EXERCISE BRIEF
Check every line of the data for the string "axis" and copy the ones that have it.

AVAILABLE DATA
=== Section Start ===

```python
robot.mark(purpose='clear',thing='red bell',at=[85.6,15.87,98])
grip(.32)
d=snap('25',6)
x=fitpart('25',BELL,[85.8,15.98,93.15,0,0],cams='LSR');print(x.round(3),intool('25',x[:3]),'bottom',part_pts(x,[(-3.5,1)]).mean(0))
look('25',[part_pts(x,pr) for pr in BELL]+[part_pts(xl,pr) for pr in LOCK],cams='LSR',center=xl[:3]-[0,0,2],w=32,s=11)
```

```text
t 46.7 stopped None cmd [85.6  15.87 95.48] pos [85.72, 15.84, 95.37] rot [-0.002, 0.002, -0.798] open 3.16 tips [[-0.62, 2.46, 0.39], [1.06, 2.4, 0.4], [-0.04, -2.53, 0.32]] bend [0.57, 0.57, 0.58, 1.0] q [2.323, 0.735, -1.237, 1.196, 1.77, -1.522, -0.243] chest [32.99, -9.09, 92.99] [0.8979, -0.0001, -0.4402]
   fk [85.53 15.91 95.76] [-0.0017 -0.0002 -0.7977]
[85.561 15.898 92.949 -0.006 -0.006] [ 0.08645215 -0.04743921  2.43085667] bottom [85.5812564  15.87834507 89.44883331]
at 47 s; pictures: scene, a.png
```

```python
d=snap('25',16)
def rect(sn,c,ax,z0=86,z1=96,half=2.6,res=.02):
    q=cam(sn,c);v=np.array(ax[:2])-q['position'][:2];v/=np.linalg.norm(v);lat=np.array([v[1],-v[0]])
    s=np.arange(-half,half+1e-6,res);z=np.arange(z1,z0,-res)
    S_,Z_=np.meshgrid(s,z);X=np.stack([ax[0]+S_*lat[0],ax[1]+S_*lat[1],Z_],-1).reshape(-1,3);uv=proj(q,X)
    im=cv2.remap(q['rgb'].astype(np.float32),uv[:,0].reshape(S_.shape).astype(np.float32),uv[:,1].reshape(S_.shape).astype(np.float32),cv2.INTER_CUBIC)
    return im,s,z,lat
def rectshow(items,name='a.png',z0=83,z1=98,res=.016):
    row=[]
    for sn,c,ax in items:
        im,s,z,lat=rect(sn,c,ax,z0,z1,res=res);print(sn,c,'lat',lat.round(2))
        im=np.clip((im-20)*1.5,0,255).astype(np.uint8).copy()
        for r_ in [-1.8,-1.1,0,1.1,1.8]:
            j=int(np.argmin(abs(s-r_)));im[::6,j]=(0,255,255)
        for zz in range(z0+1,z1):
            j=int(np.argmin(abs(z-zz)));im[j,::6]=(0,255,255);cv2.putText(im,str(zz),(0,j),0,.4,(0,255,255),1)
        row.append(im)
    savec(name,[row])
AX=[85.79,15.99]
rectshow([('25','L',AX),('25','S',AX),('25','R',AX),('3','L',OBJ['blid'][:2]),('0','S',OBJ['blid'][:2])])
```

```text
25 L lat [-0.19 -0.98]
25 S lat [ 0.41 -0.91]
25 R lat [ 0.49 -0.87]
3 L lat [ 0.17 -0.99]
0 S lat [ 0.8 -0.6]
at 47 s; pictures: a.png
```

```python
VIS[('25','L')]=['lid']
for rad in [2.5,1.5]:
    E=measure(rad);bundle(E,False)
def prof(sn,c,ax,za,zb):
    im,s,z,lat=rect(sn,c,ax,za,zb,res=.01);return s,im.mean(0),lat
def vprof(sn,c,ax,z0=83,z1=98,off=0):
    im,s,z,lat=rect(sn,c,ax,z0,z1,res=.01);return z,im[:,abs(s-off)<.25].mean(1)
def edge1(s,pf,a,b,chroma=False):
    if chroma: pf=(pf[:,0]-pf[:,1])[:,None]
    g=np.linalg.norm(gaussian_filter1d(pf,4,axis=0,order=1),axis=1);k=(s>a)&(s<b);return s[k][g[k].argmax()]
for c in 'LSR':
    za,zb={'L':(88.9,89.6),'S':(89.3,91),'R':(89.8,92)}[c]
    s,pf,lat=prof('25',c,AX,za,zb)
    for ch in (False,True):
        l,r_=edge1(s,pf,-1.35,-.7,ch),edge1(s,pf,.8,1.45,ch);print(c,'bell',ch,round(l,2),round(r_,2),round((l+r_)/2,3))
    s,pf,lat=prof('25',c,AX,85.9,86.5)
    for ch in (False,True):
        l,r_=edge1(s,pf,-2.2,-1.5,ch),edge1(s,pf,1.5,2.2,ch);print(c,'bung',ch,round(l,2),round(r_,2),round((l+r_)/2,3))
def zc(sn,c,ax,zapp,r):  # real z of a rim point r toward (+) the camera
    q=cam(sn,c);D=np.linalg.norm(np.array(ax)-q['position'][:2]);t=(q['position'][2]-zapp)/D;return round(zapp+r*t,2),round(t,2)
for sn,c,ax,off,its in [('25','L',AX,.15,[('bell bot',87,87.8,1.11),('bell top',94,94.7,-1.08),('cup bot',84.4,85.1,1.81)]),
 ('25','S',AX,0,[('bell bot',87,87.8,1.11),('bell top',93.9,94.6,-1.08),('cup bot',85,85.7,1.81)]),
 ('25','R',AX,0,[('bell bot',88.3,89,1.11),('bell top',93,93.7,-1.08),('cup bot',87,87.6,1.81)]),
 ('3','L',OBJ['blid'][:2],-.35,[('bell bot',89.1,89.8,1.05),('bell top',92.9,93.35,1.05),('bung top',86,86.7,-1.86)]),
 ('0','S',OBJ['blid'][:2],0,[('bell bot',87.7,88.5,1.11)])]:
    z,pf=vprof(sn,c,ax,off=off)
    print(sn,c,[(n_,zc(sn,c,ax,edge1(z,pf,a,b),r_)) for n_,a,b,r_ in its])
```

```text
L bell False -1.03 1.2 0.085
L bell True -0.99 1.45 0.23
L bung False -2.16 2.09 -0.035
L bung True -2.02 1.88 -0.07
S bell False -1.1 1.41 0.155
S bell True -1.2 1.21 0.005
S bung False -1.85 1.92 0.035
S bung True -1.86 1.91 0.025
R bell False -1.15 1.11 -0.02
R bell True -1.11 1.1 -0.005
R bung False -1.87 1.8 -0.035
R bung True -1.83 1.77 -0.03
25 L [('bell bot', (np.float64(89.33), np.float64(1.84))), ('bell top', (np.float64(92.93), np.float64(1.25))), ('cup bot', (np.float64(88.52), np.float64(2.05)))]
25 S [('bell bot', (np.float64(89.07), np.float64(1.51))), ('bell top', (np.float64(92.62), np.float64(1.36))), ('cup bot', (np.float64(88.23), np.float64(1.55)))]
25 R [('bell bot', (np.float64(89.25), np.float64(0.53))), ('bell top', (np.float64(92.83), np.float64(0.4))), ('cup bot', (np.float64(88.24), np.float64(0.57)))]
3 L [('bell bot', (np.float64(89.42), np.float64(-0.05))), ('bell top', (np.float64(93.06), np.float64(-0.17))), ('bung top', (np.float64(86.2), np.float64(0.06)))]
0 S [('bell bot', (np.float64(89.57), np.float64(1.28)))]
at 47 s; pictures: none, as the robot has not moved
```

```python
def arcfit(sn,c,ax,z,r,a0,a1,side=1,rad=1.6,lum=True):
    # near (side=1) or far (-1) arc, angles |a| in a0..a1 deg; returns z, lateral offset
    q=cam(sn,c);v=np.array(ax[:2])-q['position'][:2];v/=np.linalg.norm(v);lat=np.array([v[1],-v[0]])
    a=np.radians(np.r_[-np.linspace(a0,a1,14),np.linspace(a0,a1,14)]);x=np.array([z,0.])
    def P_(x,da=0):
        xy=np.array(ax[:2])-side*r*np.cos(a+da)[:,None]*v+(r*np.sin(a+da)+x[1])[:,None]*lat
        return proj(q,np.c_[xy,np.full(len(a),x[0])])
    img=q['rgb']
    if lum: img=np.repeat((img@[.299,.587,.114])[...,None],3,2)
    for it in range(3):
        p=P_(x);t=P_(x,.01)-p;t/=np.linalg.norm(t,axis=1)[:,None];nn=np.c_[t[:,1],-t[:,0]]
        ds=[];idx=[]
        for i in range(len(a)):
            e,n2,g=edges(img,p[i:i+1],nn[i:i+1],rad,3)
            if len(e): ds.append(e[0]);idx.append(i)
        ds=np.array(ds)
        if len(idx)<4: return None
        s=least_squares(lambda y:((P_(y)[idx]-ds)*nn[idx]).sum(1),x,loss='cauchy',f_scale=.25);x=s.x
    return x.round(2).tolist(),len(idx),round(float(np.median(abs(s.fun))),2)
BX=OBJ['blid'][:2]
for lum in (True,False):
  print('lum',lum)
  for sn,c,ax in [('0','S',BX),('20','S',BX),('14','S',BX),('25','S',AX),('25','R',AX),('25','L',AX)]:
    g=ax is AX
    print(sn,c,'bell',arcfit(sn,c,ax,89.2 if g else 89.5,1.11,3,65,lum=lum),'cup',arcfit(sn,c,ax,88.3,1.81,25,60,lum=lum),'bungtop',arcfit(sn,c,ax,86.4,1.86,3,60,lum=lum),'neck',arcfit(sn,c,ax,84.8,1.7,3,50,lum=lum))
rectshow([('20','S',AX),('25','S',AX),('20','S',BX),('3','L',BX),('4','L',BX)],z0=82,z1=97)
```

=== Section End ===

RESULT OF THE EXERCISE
    g=np.linalg.norm(gaussian_filter1d(pf,4,axis=0,order=1),axis=1);k=(s>a)&(s<b);return s[k][g[k].argmax()]
        p=P_(x);t=P_(x,.01)-p;t/=np.linalg.norm(t,axis=1)[:,None];nn=np.c_[t[:,1],-t[:,0]]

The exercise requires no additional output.